US Supreme Court Again Weighs Minors' Life Sentences Without Parole
The Supreme Court this week is set to consider whether its decision to strike down automatic life sentences with no chance of release for teenage killers should apply retroactively, a decision that could determine the fate of hundreds of inmates whose convictions are final.
The nation's highest tribunal will hear the case of Henry Montgomery, who was found guilty in 1963 of fatally shooting a sheriff's deputy in Baton Rouge, Louisiana and has been serving a life sentence ever since, according to the Associated Press.
In a 5-4 decision, the court ruled in 2012 that mandatory life sentences for juvenile offenders were unconstitutional. The justices had already outlawed the use of the death penalty for underage killers in 2005, and, five years later, prohibited life without parole for non-homicides, USA Today noted.
Whether the 2012 rules should apply to those convicted before the decision was reached, however, has been left up to state courts and legislatures, who have handled the issue in a variety of fashions. Fourteen state supreme courts have ordered for the ruling to be applied retroactively, while seven others, along with four federal appeals courts, have issued contrary decisions.
Some family members of juvenile homicide victims are among those urging the Supreme Court to extend the prohibition on life without parole to all prisoners convicted as minors, the newspaper noted. Sharletta Evans, whose 3-year-old son was shot and killed four days before Christmas in 1995, has forgiven the then-14-year-old killer.
Evans even created a nonprofit in Colorado dedicated to connecting offenders and victims in search of healing.
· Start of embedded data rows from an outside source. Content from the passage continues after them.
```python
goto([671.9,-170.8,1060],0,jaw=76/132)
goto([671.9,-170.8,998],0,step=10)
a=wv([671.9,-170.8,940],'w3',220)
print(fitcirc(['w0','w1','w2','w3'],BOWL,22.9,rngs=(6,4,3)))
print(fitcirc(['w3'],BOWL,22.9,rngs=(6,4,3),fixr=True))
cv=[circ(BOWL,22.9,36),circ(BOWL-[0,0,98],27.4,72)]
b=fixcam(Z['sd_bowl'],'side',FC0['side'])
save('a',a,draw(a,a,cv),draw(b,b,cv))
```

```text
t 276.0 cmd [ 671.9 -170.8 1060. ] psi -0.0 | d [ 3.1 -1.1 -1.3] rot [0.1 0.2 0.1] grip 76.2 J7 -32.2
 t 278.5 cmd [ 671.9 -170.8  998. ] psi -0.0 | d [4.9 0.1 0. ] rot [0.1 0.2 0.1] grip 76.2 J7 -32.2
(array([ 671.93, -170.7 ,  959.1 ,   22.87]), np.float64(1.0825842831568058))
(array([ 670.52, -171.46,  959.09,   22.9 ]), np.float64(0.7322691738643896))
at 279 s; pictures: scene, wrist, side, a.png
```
Fifteen state governments, on the other hand, have taken the opposite stance and are urging the nine justices not to make their 2012 ruling retroactive.
"The convictions for these state prisoners span more than five decades," the states wrote in a brief filed with the Supreme Court. "Thus, the considerations of finality weigh heavily here. Any retroactive application of Miller would challenge the settled expectations of victims that these violent murderers would never be subject to release."